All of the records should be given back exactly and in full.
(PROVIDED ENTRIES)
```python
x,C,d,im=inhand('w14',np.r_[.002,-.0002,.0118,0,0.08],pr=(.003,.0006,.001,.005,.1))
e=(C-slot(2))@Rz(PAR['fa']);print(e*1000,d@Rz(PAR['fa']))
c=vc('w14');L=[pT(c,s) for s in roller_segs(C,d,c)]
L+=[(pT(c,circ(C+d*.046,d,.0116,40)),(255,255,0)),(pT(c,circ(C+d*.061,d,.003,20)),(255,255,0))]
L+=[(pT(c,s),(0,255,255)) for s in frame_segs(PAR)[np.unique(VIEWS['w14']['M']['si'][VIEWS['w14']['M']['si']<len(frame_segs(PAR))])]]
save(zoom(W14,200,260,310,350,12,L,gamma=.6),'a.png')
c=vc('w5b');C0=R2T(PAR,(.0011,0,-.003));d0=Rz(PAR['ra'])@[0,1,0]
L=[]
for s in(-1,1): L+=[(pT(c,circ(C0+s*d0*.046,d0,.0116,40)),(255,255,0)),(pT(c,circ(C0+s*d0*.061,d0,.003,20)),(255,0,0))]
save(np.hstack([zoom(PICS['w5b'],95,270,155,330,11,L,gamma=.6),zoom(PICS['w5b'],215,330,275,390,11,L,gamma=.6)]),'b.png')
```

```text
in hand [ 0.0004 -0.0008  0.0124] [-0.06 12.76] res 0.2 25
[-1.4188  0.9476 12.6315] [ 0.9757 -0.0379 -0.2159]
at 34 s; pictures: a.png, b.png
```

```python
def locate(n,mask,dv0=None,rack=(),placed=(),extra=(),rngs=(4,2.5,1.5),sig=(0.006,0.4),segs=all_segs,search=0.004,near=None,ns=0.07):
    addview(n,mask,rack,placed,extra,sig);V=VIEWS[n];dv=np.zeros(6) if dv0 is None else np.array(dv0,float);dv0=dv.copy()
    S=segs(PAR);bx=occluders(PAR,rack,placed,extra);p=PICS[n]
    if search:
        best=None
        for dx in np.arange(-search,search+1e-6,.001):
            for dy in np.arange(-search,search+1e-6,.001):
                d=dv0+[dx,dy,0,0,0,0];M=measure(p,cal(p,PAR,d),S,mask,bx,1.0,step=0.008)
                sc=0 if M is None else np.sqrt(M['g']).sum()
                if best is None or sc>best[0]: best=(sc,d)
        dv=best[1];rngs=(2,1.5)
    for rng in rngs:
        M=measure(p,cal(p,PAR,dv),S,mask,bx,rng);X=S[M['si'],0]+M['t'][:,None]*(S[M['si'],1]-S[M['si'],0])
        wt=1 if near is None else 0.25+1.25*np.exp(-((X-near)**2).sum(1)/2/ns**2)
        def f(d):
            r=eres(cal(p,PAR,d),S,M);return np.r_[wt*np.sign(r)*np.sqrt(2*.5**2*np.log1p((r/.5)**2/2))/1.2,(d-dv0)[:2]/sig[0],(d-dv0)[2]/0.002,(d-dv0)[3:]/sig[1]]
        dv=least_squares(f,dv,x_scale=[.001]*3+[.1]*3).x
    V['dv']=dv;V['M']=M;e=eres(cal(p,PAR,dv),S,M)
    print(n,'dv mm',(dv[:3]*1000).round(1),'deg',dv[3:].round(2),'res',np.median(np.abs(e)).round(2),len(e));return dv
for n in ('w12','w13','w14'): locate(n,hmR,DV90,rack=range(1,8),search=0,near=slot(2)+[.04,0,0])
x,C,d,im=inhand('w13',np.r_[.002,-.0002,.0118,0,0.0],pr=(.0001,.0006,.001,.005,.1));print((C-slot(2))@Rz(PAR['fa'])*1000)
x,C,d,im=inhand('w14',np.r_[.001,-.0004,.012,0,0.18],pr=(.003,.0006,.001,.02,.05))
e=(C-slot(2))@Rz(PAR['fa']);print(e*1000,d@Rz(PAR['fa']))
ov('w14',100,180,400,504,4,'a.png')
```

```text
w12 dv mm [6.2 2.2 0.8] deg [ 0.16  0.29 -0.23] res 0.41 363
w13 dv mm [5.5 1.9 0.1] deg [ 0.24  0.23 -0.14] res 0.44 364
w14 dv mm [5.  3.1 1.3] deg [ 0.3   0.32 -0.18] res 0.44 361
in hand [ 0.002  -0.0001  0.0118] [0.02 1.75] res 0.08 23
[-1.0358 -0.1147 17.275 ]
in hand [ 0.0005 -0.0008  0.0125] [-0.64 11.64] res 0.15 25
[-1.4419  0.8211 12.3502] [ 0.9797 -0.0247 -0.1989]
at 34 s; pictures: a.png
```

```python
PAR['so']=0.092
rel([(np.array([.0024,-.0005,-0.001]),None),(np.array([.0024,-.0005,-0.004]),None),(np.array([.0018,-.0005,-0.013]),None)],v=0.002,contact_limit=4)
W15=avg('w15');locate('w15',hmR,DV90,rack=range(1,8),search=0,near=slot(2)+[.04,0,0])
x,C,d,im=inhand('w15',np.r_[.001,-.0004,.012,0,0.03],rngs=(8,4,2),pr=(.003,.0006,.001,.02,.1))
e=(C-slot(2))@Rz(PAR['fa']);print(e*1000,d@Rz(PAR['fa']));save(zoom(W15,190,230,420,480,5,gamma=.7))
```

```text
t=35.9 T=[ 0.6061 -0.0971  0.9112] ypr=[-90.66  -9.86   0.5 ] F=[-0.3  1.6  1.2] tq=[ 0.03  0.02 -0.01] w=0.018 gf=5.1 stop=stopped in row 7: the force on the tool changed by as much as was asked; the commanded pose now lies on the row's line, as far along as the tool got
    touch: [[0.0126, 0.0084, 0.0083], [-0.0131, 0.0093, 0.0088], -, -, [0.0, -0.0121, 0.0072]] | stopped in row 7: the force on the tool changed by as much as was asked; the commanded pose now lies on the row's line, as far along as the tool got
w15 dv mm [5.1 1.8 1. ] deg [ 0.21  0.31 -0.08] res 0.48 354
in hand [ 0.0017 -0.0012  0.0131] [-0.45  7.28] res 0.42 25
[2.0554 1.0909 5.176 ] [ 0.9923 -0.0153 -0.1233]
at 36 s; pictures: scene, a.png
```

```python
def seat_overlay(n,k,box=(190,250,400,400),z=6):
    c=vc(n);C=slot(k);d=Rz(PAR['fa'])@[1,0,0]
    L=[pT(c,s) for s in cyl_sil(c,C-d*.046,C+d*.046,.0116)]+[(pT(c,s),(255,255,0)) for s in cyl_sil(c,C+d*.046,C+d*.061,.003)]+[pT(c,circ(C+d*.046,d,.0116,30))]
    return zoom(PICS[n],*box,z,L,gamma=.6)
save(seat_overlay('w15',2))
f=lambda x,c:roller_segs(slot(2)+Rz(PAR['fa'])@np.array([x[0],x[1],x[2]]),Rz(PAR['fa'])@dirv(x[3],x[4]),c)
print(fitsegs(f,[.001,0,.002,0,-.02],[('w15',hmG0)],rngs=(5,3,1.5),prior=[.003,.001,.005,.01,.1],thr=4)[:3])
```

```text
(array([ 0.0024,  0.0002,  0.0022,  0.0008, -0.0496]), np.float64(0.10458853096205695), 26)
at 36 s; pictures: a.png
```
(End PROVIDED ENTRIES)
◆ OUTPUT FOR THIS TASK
```python
x,C,d,im=inhand('w14',np.r_[.002,-.0002,.0118,0,0.08],pr=(.003,.0006,.001,.005,.1))
e=(C-slot(2))@Rz(PAR['fa']);print(e*1000,d@Rz(PAR['fa']))
c=vc('w14');L=[pT(c,s) for s in roller_segs(C,d,c)]
L+=[(pT(c,circ(C+d*.046,d,.0116,40)),(255,255,0)),(pT(c,circ(C+d*.061,d,.003,20)),(255,255,0))]
L+=[(pT(c,s),(0,255,255)) for s in frame_segs(PAR)[np.unique(VIEWS['w14']['M']['si'][VIEWS['w14']['M']['si']<len(frame_segs(PAR))])]]
save(zoom(W14,200,260,310,350,12,L,gamma=.6),'a.png')
c=vc('w5b');C0=R2T(PAR,(.0011,0,-.003));d0=Rz(PAR['ra'])@[0,1,0]
L=[]
for s in(-1,1): L+=[(pT(c,circ(C0+s*d0*.046,d0,.0116,40)),(255,255,0)),(pT(c,circ(C0+s*d0*.061,d0,.003,20)),(255,0,0))]
save(np.hstack([zoom(PICS['w5b'],95,270,155,330,11,L,gamma=.6),zoom(PICS['w5b'],215,330,275,390,11,L,gamma=.6)]),'b.png')
```

```text
in hand [ 0.0004 -0.0008  0.0124] [-0.06 12.76] res 0.2 25
[-1.4188  0.9476 12.6315] [ 0.9757 -0.0379 -0.2159]
at 34 s; pictures: a.png, b.png
```

```python
def locate(n,mask,dv0=None,rack=(),placed=(),extra=(),rngs=(4,2.5,1.5),sig=(0.006,0.4),segs=all_segs,search=0.004,near=None,ns=0.07):
    addview(n,mask,rack,placed,extra,sig);V=VIEWS[n];dv=np.zeros(6) if dv0 is None else np.array(dv0,float);dv0=dv.copy()
    S=segs(PAR);bx=occluders(PAR,rack,placed,extra);p=PICS[n]
    if search:
        best=None
        for dx in np.arange(-search,search+1e-6,.001):
            for dy in np.arange(-search,search+1e-6,.001):
                d=dv0+[dx,dy,0,0,0,0];M=measure(p,cal(p,PAR,d),S,mask,bx,1.0,step=0.008)
                sc=0 if M is None else np.sqrt(M['g']).sum()
                if best is None or sc>best[0]: best=(sc,d)
        dv=best[1];rngs=(2,1.5)
    for rng in rngs:
        M=measure(p,cal(p,PAR,dv),S,mask,bx,rng);X=S[M['si'],0]+M['t'][:,None]*(S[M['si'],1]-S[M['si'],0])
        wt=1 if near is None else 0.25+1.25*np.exp(-((X-near)**2).sum(1)/2/ns**2)
        def f(d):
            r=eres(cal(p,PAR,d),S,M);return np.r_[wt*np.sign(r)*np.sqrt(2*.5**2*np.log1p((r/.5)**2/2))/1.2,(d-dv0)[:2]/sig[0],(d-dv0)[2]/0.002,(d-dv0)[3:]/sig[1]]
        dv=least_squares(f,dv,x_scale=[.001]*3+[.1]*3).x
    V['dv']=dv;V['M']=M;e=eres(cal(p,PAR,dv),S,M)
    print(n,'dv mm',(dv[:3]*1000).round(1),'deg',dv[3:].round(2),'res',np.median(np.abs(e)).round(2),len(e));return dv
for n in ('w12','w13','w14'): locate(n,hmR,DV90,rack=range(1,8),search=0,near=slot(2)+[.04,0,0])
x,C,d,im=inhand('w13',np.r_[.002,-.0002,.0118,0,0.0],pr=(.0001,.0006,.001,.005,.1));print((C-slot(2))@Rz(PAR['fa'])*1000)
x,C,d,im=inhand('w14',np.r_[.001,-.0004,.012,0,0.18],pr=(.003,.0006,.001,.02,.05))
e=(C-slot(2))@Rz(PAR['fa']);print(e*1000,d@Rz(PAR['fa']))
ov('w14',100,180,400,504,4,'a.png')
```

```text
w12 dv mm [6.2 2.2 0.8] deg [ 0.16  0.29 -0.23] res 0.41 363
w13 dv mm [5.5 1.9 0.1] deg [ 0.24  0.23 -0.14] res 0.44 364
w14 dv mm [5.  3.1 1.3] deg [ 0.3   0.32 -0.18] res 0.44 361
in hand [ 0.002  -0.0001  0.0118] [0.02 1.75] res 0.08 23
[-1.0358 -0.1147 17.275 ]
in hand [ 0.0005 -0.0008  0.0125] [-0.64 11.64] res 0.15 25
[-1.4419  0.8211 12.3502] [ 0.9797 -0.0247 -0.1989]
at 34 s; pictures: a.png
```

```python
PAR['so']=0.092
rel([(np.array([.0024,-.0005,-0.001]),None),(np.array([.0024,-.0005,-0.004]),None),(np.array([.0018,-.0005,-0.013]),None)],v=0.002,contact_limit=4)
W15=avg('w15');locate('w15',hmR,DV90,rack=range(1,8),search=0,near=slot(2)+[.04,0,0])
x,C,d,im=inhand('w15',np.r_[.001,-.0004,.012,0,0.03],rngs=(8,4,2),pr=(.003,.0006,.001,.02,.1))
e=(C-slot(2))@Rz(PAR['fa']);print(e*1000,d@Rz(PAR['fa']));save(zoom(W15,190,230,420,480,5,gamma=.7))
```

```text
t=35.9 T=[ 0.6061 -0.0971  0.9112] ypr=[-90.66  -9.86   0.5 ] F=[-0.3  1.6  1.2] tq=[ 0.03  0.02 -0.01] w=0.018 gf=5.1 stop=stopped in row 7: the force on the tool changed by as much as was asked; the commanded pose now lies on the row's line, as far along as the tool got
    touch: [[0.0126, 0.0084, 0.0083], [-0.0131, 0.0093, 0.0088], -, -, [0.0, -0.0121, 0.0072]] | stopped in row 7: the force on the tool changed by as much as was asked; the commanded pose now lies on the row's line, as far along as the tool got
w15 dv mm [5.1 1.8 1. ] deg [ 0.21  0.31 -0.08] res 0.48 354
in hand [ 0.0017 -0.0012  0.0131] [-0.45  7.28] res 0.42 25
[2.0554 1.0909 5.176 ] [ 0.9923 -0.0153 -0.1233]
at 36 s; pictures: scene, a.png
```

```python
def seat_overlay(n,k,box=(190,250,400,400),z=6):
    c=vc(n);C=slot(k);d=Rz(PAR['fa'])@[1,0,0]
    L=[pT(c,s) for s in cyl_sil(c,C-d*.046,C+d*.046,.0116)]+[(pT(c,s),(255,255,0)) for s in cyl_sil(c,C+d*.046,C+d*.061,.003)]+[pT(c,circ(C+d*.046,d,.0116,30))]
    return zoom(PICS[n],*box,z,L,gamma=.6)
save(seat_overlay('w15',2))
f=lambda x,c:roller_segs(slot(2)+Rz(PAR['fa'])@np.array([x[0],x[1],x[2]]),Rz(PAR['fa'])@dirv(x[3],x[4]),c)
print(fitsegs(f,[.001,0,.002,0,-.02],[('w15',hmG0)],rngs=(5,3,1.5),prior=[.003,.001,.005,.01,.1],thr=4)[:3])
```

```text
(array([ 0.0024,  0.0002,  0.0022,  0.0008, -0.0496]), np.float64(0.10458853096205695), 26)
at 36 s; pictures: a.png
```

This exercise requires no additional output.